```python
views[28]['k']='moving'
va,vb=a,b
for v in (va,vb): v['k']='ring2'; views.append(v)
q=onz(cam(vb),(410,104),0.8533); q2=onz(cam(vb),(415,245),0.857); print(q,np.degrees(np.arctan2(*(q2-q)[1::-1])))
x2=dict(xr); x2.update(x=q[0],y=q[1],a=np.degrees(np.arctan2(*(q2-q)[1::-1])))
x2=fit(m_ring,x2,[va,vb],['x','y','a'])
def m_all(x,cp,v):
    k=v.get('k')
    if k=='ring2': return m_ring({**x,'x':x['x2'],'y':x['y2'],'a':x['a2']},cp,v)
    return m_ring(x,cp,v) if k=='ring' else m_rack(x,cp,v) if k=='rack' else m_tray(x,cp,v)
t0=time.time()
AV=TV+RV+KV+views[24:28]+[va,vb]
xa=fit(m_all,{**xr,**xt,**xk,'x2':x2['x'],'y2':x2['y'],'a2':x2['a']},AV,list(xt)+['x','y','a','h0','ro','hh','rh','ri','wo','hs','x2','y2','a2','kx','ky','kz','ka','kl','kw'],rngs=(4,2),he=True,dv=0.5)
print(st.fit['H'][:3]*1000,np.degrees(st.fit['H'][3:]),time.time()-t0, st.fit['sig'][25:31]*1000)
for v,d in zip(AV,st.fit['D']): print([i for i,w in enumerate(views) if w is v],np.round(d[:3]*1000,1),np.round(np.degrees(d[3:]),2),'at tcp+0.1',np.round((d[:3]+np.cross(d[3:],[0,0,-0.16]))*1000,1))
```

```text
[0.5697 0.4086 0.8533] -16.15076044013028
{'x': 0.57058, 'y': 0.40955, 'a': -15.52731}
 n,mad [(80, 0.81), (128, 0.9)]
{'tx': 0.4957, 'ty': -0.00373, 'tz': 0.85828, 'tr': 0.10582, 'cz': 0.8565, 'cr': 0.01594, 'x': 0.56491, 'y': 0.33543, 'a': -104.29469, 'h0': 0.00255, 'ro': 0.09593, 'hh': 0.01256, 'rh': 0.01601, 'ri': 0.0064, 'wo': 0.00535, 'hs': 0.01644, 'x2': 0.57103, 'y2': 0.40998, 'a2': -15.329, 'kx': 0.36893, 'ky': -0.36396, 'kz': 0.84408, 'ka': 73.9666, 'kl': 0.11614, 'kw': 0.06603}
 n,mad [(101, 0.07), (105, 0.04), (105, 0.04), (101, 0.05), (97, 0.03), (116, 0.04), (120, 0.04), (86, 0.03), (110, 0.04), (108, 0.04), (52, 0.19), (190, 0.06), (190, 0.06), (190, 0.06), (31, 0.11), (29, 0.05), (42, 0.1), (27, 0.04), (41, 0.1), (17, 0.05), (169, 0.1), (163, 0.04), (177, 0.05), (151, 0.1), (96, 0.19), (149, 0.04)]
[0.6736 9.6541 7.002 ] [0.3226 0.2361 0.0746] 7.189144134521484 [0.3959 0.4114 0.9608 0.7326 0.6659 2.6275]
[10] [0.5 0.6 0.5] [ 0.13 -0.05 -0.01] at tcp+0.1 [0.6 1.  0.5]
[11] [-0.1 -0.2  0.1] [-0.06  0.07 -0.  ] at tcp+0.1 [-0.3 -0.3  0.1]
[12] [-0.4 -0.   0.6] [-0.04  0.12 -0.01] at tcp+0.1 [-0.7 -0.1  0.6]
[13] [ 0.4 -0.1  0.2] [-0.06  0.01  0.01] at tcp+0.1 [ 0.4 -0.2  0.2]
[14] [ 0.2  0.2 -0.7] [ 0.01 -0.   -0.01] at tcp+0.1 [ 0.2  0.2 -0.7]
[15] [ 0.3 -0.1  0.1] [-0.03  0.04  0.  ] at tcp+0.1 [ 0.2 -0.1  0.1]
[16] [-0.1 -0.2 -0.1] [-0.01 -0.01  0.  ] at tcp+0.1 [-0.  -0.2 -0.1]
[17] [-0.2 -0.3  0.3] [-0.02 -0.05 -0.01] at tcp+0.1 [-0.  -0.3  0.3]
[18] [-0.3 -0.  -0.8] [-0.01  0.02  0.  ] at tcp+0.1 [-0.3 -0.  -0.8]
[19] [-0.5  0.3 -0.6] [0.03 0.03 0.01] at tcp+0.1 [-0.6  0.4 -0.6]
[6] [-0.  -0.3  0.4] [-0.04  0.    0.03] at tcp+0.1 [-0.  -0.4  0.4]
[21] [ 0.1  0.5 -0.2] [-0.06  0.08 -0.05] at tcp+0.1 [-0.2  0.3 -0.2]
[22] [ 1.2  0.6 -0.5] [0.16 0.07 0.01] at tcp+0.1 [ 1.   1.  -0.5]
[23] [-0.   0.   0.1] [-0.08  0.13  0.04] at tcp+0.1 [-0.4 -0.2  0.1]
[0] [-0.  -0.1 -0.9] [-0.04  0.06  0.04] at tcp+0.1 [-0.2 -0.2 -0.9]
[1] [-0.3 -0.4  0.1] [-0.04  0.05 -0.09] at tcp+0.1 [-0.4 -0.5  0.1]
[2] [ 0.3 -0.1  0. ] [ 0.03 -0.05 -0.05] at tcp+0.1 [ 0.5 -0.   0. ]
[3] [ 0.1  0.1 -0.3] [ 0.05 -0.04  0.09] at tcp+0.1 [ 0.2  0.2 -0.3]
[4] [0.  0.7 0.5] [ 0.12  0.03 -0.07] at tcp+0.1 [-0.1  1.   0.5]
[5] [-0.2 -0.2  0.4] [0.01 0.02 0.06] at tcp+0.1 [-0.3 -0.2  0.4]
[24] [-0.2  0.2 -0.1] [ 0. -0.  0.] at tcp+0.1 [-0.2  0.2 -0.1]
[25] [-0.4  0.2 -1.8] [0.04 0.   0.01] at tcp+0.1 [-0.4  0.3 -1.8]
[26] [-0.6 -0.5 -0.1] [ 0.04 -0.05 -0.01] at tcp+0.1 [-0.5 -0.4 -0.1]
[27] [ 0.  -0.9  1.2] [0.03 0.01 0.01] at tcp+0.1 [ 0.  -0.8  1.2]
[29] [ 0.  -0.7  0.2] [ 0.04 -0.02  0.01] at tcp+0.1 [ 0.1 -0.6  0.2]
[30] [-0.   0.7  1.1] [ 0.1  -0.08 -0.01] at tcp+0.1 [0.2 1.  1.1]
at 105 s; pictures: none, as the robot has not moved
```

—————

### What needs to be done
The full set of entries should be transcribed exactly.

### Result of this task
```python
views[28]['k']='moving'
va,vb=a,b
for v in (va,vb): v['k']='ring2'; views.append(v)
q=onz(cam(vb),(410,104),0.8533); q2=onz(cam(vb),(415,245),0.857); print(q,np.degrees(np.arctan2(*(q2-q)[1::-1])))
x2=dict(xr); x2.update(x=q[0],y=q[1],a=np.degrees(np.arctan2(*(q2-q)[1::-1])))
x2=fit(m_ring,x2,[va,vb],['x','y','a'])
def m_all(x,cp,v):
    k=v.get('k')
    if k=='ring2': return m_ring({**x,'x':x['x2'],'y':x['y2'],'a':x['a2']},cp,v)
    return m_ring(x,cp,v) if k=='ring' else m_rack(x,cp,v) if k=='rack' else m_tray(x,cp,v)
t0=time.time()
AV=TV+RV+KV+views[24:28]+[va,vb]
xa=fit(m_all,{**xr,**xt,**xk,'x2':x2['x'],'y2':x2['y'],'a2':x2['a']},AV,list(xt)+['x','y','a','h0','ro','hh','rh','ri','wo','hs','x2','y2','a2','kx','ky','kz','ka','kl','kw'],rngs=(4,2),he=True,dv=0.5)
print(st.fit['H'][:3]*1000,np.degrees(st.fit['H'][3:]),time.time()-t0, st.fit['sig'][25:31]*1000)
for v,d in zip(AV,st.fit['D']): print([i for i,w in enumerate(views) if w is v],np.round(d[:3]*1000,1),np.round(np.degrees(d[3:]),2),'at tcp+0.1',np.round((d[:3]+np.cross(d[3:],[0,0,-0.16]))*1000,1))
```

```text
[0.5697 0.4086 0.8533] -16.15076044013028
{'x': 0.57058, 'y': 0.40955, 'a': -15.52731}
 n,mad [(80, 0.81), (128, 0.9)]
{'tx': 0.4957, 'ty': -0.00373, 'tz': 0.85828, 'tr': 0.10582, 'cz': 0.8565, 'cr': 0.01594, 'x': 0.56491, 'y': 0.33543, 'a': -104.29469, 'h0': 0.00255, 'ro': 0.09593, 'hh': 0.01256, 'rh': 0.01601, 'ri': 0.0064, 'wo': 0.00535, 'hs': 0.01644, 'x2': 0.57103, 'y2': 0.40998, 'a2': -15.329, 'kx': 0.36893, 'ky': -0.36396, 'kz': 0.84408, 'ka': 73.9666, 'kl': 0.11614, 'kw': 0.06603}
 n,mad [(101, 0.07), (105, 0.04), (105, 0.04), (101, 0.05), (97, 0.03), (116, 0.04), (120, 0.04), (86, 0.03), (110, 0.04), (108, 0.04), (52, 0.19), (190, 0.06), (190, 0.06), (190, 0.06), (31, 0.11), (29, 0.05), (42, 0.1), (27, 0.04), (41, 0.1), (17, 0.05), (169, 0.1), (163, 0.04), (177, 0.05), (151, 0.1), (96, 0.19), (149, 0.04)]
[0.6736 9.6541 7.002 ] [0.3226 0.2361 0.0746] 7.189144134521484 [0.3959 0.4114 0.9608 0.7326 0.6659 2.6275]
[10] [0.5 0.6 0.5] [ 0.13 -0.05 -0.01] at tcp+0.1 [0.6 1.  0.5]
[11] [-0.1 -0.2  0.1] [-0.06  0.07 -0.  ] at tcp+0.1 [-0.3 -0.3  0.1]
[12] [-0.4 -0.   0.6] [-0.04  0.12 -0.01] at tcp+0.1 [-0.7 -0.1  0.6]
[13] [ 0.4 -0.1  0.2] [-0.06  0.01  0.01] at tcp+0.1 [ 0.4 -0.2  0.2]
[14] [ 0.2  0.2 -0.7] [ 0.01 -0.   -0.01] at tcp+0.1 [ 0.2  0.2 -0.7]
[15] [ 0.3 -0.1  0.1] [-0.03  0.04  0.  ] at tcp+0.1 [ 0.2 -0.1  0.1]
[16] [-0.1 -0.2 -0.1] [-0.01 -0.01  0.  ] at tcp+0.1 [-0.  -0.2 -0.1]
[17] [-0.2 -0.3  0.3] [-0.02 -0.05 -0.01] at tcp+0.1 [-0.  -0.3  0.3]
[18] [-0.3 -0.  -0.8] [-0.01  0.02  0.  ] at tcp+0.1 [-0.3 -0.  -0.8]
[19] [-0.5  0.3 -0.6] [0.03 0.03 0.01] at tcp+0.1 [-0.6  0.4 -0.6]
[6] [-0.  -0.3  0.4] [-0.04  0.    0.03] at tcp+0.1 [-0.  -0.4  0.4]
[21] [ 0.1  0.5 -0.2] [-0.06  0.08 -0.05] at tcp+0.1 [-0.2  0.3 -0.2]
[22] [ 1.2  0.6 -0.5] [0.16 0.07 0.01] at tcp+0.1 [ 1.   1.  -0.5]
[23] [-0.   0.   0.1] [-0.08  0.13  0.04] at tcp+0.1 [-0.4 -0.2  0.1]
[0] [-0.  -0.1 -0.9] [-0.04  0.06  0.04] at tcp+0.1 [-0.2 -0.2 -0.9]
[1] [-0.3 -0.4  0.1] [-0.04  0.05 -0.09] at tcp+0.1 [-0.4 -0.5  0.1]
[2] [ 0.3 -0.1  0. ] [ 0.03 -0.05 -0.05] at tcp+0.1 [ 0.5 -0.   0. ]
[3] [ 0.1  0.1 -0.3] [ 0.05 -0.04  0.09] at tcp+0.1 [ 0.2  0.2 -0.3]
[4] [0.  0.7 0.5] [ 0.12  0.03 -0.07] at tcp+0.1 [-0.1  1.   0.5]
[5] [-0.2 -0.2  0.4] [0.01 0.02 0.06] at tcp+0.1 [-0.3 -0.2  0.4]
[24] [-0.2  0.2 -0.1] [ 0. -0.  0.] at tcp+0.1 [-0.2  0.2 -0.1]
[25] [-0.4  0.2 -1.8] [0.04 0.   0.01] at tcp+0.1 [-0.4  0.3 -1.8]
[26] [-0.6 -0.5 -0.1] [ 0.04 -0.05 -0.01] at tcp+0.1 [-0.5 -0.4 -0.1]
[27] [ 0.  -0.9  1.2] [0.03 0.01 0.01] at tcp+0.1 [ 0.  -0.8  1.2]
[29] [ 0.  -0.7  0.2] [ 0.04 -0.02  0.01] at tcp+0.1 [ 0.1 -0.6  0.2]
[30] [-0.   0.7  1.1] [ 0.1  -0.08 -0.01] at tcp+0.1 [0.2 1.  1.1]
at 105 s; pictures: none, as the robot has not moved
```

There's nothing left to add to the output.